Ses yeux mirent plus de temps à s'habituer à la pénombre qu'elle ne l'aurait pensé, mais il ne faisait aucun doute que Rosa Hubermann était assise au bord du lit, l'accordéon de son mari en bandoulière. Elle avait les doigts posés sur les touches. Elle ne bougeait pas. Elle ne semblait même pas respirer. Cette image alla à la rencontre de Liesel.
LE
TABLEAU
Rosa avec accordéon.
Clair-obscur.
1,55 m x Instrument x Silence.
La voleuse de livres resta là et regarda.

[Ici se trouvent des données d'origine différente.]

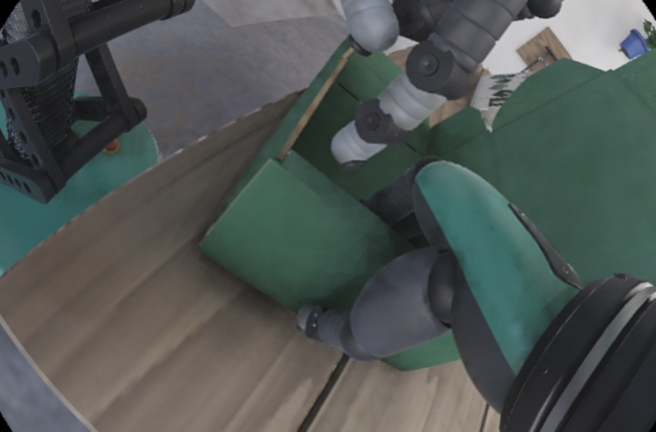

Plusieurs minutes s'écoulèrent. Elle désirait ardemment entendre une note, mais rien ne se produisait. Les touches étaient muettes. Le soufflet ne respirait pas. Il y avait seulement la clarté lunaire, pareille à une longue mèche de cheveux dans le rideau. Et Rosa.
Quand elle inclina la tête, l'accordéon glissa de sa poitrine et alla reposer sur ses genoux. Pendant quelques jours, Maman garderait l'empreinte de l'instrument sur son corps. Liesel était consciente de la beauté de la scène dont elle était témoin. Elle décida de ne pas la perturber.
Elle regagna son lit et se rendormit sur la vision de Rosa et de sa musique silencieuse. Plus tard, lorsqu'elle s'éveilla de son cauchemar habituel et gagna de nouveau le couloir sur la pointe des pieds, Rosa était toujours là. L'accordéon aussi.
Comme une ancre, il la tirait vers l'avant. Son corps sombrait. On aurait dit qu'elle était morte.
Liesel se dit qu'elle ne devait pas pouvoir respirer dans cette position, mais, lorsqu'elle s'approcha, elle se rendit compte que si.
Maman ronflait de nouveau.
A-t-on besoin d'un soufflet, se dit Liesel, quand on possède une paire de poumons de ce calibre ?
De retour dans son lit, elle ne parvint pas à oublier l'image de Rosa et de l'accordéon. Les yeux ouverts, elle attendit que le sommeil vienne la suffoquer.